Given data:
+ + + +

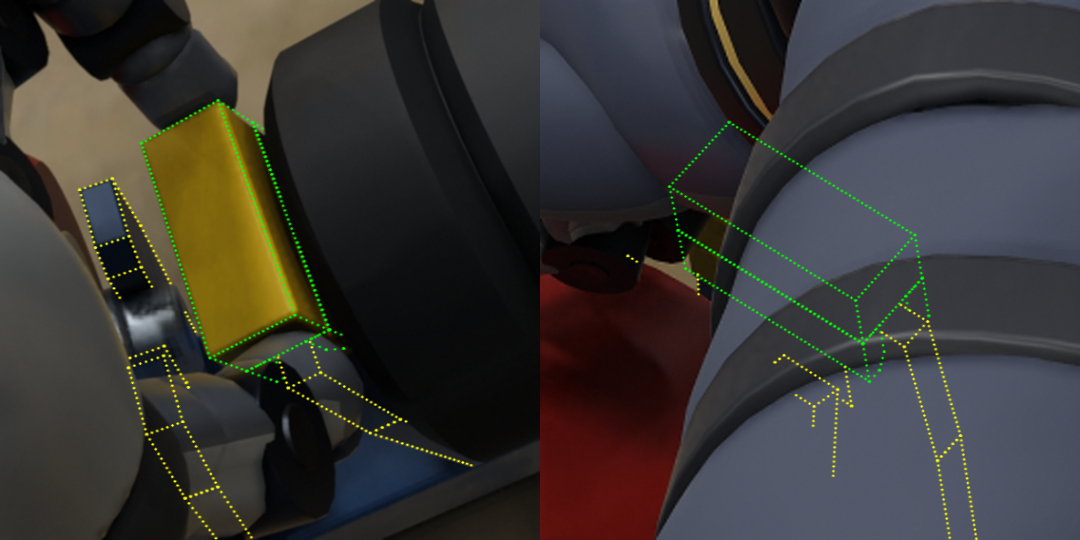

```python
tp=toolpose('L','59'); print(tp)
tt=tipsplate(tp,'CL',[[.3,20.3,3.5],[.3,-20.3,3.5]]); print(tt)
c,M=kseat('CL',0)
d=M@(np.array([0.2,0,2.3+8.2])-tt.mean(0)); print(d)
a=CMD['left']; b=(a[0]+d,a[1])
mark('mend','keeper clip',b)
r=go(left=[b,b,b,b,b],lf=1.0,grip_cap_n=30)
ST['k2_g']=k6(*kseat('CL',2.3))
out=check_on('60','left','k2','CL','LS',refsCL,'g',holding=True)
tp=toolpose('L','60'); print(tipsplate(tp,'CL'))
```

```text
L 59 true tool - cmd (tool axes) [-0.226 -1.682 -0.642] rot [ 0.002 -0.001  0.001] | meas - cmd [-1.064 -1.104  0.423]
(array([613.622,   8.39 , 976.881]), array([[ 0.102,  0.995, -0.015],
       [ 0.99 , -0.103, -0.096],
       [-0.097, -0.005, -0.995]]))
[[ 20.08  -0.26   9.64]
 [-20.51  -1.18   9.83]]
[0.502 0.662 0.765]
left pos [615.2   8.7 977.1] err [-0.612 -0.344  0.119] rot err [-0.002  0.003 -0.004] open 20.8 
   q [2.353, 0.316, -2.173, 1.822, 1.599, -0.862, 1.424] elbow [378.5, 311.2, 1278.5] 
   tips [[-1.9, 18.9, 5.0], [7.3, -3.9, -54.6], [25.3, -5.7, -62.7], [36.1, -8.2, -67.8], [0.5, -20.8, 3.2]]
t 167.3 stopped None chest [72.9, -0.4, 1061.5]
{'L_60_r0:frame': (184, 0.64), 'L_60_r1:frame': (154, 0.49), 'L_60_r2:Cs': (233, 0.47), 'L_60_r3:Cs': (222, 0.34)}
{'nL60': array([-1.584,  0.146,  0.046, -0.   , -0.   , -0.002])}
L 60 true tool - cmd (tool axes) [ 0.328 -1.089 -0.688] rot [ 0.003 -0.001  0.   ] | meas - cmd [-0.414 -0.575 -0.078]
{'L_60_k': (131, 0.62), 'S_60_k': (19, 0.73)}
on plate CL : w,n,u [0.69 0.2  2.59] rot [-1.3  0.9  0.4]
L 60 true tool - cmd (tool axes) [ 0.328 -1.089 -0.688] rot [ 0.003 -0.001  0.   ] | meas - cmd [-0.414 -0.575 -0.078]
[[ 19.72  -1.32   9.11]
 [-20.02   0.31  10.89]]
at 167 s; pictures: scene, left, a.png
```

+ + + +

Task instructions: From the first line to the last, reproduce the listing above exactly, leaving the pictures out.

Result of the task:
```python
tp=toolpose('L','59'); print(tp)
tt=tipsplate(tp,'CL',[[.3,20.3,3.5],[.3,-20.3,3.5]]); print(tt)
c,M=kseat('CL',0)
d=M@(np.array([0.2,0,2.3+8.2])-tt.mean(0)); print(d)
a=CMD['left']; b=(a[0]+d,a[1])
mark('mend','keeper clip',b)
r=go(left=[b,b,b,b,b],lf=1.0,grip_cap_n=30)
ST['k2_g']=k6(*kseat('CL',2.3))
out=check_on('60','left','k2','CL','LS',refsCL,'g',holding=True)
tp=toolpose('L','60'); print(tipsplate(tp,'CL'))
```

```text
L 59 true tool - cmd (tool axes) [-0.226 -1.682 -0.642] rot [ 0.002 -0.001  0.001] | meas - cmd [-1.064 -1.104  0.423]
(array([613.622,   8.39 , 976.881]), array([[ 0.102,  0.995, -0.015],
       [ 0.99 , -0.103, -0.096],
       [-0.097, -0.005, -0.995]]))
[[ 20.08  -0.26   9.64]
 [-20.51  -1.18   9.83]]
[0.502 0.662 0.765]
left pos [615.2   8.7 977.1] err [-0.612 -0.344  0.119] rot err [-0.002  0.003 -0.004] open 20.8 
   q [2.353, 0.316, -2.173, 1.822, 1.599, -0.862, 1.424] elbow [378.5, 311.2, 1278.5] 
   tips [[-1.9, 18.9, 5.0], [7.3, -3.9, -54.6], [25.3, -5.7, -62.7], [36.1, -8.2, -67.8], [0.5, -20.8, 3.2]]
t 167.3 stopped None chest [72.9, -0.4, 1061.5]
{'L_60_r0:frame': (184, 0.64), 'L_60_r1:frame': (154, 0.49), 'L_60_r2:Cs': (233, 0.47), 'L_60_r3:Cs': (222, 0.34)}
{'nL60': array([-1.584,  0.146,  0.046, -0.   , -0.   , -0.002])}
L 60 true tool - cmd (tool axes) [ 0.328 -1.089 -0.688] rot [ 0.003 -0.001  0.   ] | meas - cmd [-0.414 -0.575 -0.078]
{'L_60_k': (131, 0.62), 'S_60_k': (19, 0.73)}
on plate CL : w,n,u [0.69 0.2  2.59] rot [-1.3  0.9  0.4]
L 60 true tool - cmd (tool axes) [ 0.328 -1.089 -0.688] rot [ 0.003 -0.001  0.   ] | meas - cmd [-0.414 -0.575 -0.078]
[[ 19.72  -1.32   9.11]
 [-20.02   0.31  10.89]]
at 167 s; pictures: scene, left, a.png
```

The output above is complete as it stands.